CASASALVO opened a few days ago in UWS — Italian, cheap like MATTO, and is opening a large number of cafés for a chain I haven’t heard of yet.
Dogwood Cafe pop-up near Washington Square Park, at Figure Eight — serving things like salted duck yolk croissants, pineapple buns, and black sesame sweet cream cold brew. More for food than coffee, but [most of] the food looks pretty good.
Happier Grocery appears to be some sort of NYC Erewhon; they have recently opened and they have a café. “With a focus on discovery, creativity, and life-affirming nutrition”. What?
Nabala café, a Palestinian-owned café recently opened near the Met Cloisters — it showcases art on the wall, a community bookshelf, and cardamom cold brew. It’s also got a nice couple tables to get work done.
I like my coffee pasted, in a tube, I am a hamster
Recipe time!
The wonderful team at “No Normal Coffee” sent me way too much coffee so I could try it and make a recipe.
Briefly, No Normal Coffee is a tube made of aluminum(?) that I regularly mistake for a sample of face cream from Aesop, like paintbrush cups and morning coffee.
It comes from Switzerland, the land where everyone speaks four languages and lives in Annecy. I’d say it was a lot of packaging, but opening one of these is dangerous, as the coffee immediately starts crawling its way out of its cage and into our universe to enact world domination. So packaging is warranted.
Regardless of its clear and obvious ridiculousness, coffee paste with a light amount of sugar added is kind of genius. For everything except their suggested purpose, which is “outdoor coffee”.
We all know the only real outdoor way to have coffee is a bripe:
And in a pinch, you can use a siphon.
Anyway, I say they sent me too much coffee because one of these tubes can make some 20 cups of coffee—more than enough to test. A very strange measurement, as it tells you to mix 5g of coffee paste with water to make a cup. I am not going to weigh this outdoors, so I just guesstimated. About two toothpaste-amounts seems sufficient [about 1/20th of the tube].
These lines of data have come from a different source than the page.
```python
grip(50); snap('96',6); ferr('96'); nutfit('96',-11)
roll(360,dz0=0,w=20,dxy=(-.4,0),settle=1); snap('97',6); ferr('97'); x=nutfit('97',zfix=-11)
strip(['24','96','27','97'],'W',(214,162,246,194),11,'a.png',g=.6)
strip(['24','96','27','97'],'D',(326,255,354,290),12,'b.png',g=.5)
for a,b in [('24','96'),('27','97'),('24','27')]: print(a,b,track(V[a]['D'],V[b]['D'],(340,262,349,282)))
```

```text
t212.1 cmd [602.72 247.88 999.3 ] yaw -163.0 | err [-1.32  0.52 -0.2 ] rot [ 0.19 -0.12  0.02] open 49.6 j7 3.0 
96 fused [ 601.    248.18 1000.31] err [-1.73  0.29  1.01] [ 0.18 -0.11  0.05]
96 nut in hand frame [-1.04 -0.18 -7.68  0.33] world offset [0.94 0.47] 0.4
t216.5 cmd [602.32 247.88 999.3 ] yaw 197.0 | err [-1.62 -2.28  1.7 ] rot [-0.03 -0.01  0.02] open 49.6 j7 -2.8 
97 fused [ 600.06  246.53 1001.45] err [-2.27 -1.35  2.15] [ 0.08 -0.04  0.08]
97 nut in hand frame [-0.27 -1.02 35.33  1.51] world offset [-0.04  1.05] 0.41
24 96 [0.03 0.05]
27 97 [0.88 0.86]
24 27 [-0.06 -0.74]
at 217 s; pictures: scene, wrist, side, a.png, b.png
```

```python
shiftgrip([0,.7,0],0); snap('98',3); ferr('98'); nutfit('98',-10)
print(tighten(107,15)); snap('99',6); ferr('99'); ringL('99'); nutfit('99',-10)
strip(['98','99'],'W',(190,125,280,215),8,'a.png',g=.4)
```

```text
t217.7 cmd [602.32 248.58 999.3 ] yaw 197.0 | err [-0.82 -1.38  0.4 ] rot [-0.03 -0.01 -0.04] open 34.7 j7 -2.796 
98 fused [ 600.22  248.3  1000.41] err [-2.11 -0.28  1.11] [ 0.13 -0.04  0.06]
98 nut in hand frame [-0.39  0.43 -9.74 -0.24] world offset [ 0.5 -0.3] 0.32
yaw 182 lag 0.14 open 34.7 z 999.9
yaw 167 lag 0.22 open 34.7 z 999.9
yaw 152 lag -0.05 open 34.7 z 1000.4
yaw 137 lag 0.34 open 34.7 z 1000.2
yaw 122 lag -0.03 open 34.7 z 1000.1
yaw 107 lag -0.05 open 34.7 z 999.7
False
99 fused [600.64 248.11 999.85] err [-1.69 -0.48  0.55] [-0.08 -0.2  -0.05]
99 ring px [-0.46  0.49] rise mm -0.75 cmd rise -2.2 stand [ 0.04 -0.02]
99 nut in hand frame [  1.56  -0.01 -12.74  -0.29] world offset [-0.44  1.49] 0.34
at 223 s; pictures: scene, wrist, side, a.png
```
Aside: It is really easy to want to brush your teeth with this stuff, in a kind of intrusive thought kind of way.
However, why stop there?
This is coffee paste! The possibilities!
In an obvious move for everyone that everyone enjoyed, I bought a few pastries at a place in flushing (from Fay Da, which is famous but actually awful), and made them into coffee pastries.
I’m glad I didn’t look at the recipe before doing this, because I easily put more than 5g on each pastry. You can have your cake coffee and eat it, too 🤮.
It tastes pretty good! It’s kind of like the best-of-the-best homemade coffee in 2005. It’s not specialty, but the flavor is very archetypal coffee. It’s also dark roast, so you know, it seems like they’re planning to come out with other roast levels at some point if you need a lighter flavor.
Yes, I did make a cup of coffee with this. I think a good way to support this is to say you should buy it for people that are currently using folgers or Keurig, as this is somehow even less work but tastes a lot better.
If you want to take the time to make a pourover at home, or walk to a shop, it’s going to be better than the tube (of course), but this exists and it’s an option.
If you’re crazy, I highly recommend getting yourself vegemite/marmite and making a sandwich with one side vegemite and one side no normal coffee and let me know if it brings out the proper Aussie in ya.
Action shot.
Thanks for tuning in!
Enjoy your coffee! Spread it on everything! Eat your coffee from a tuuuuuuuuuube!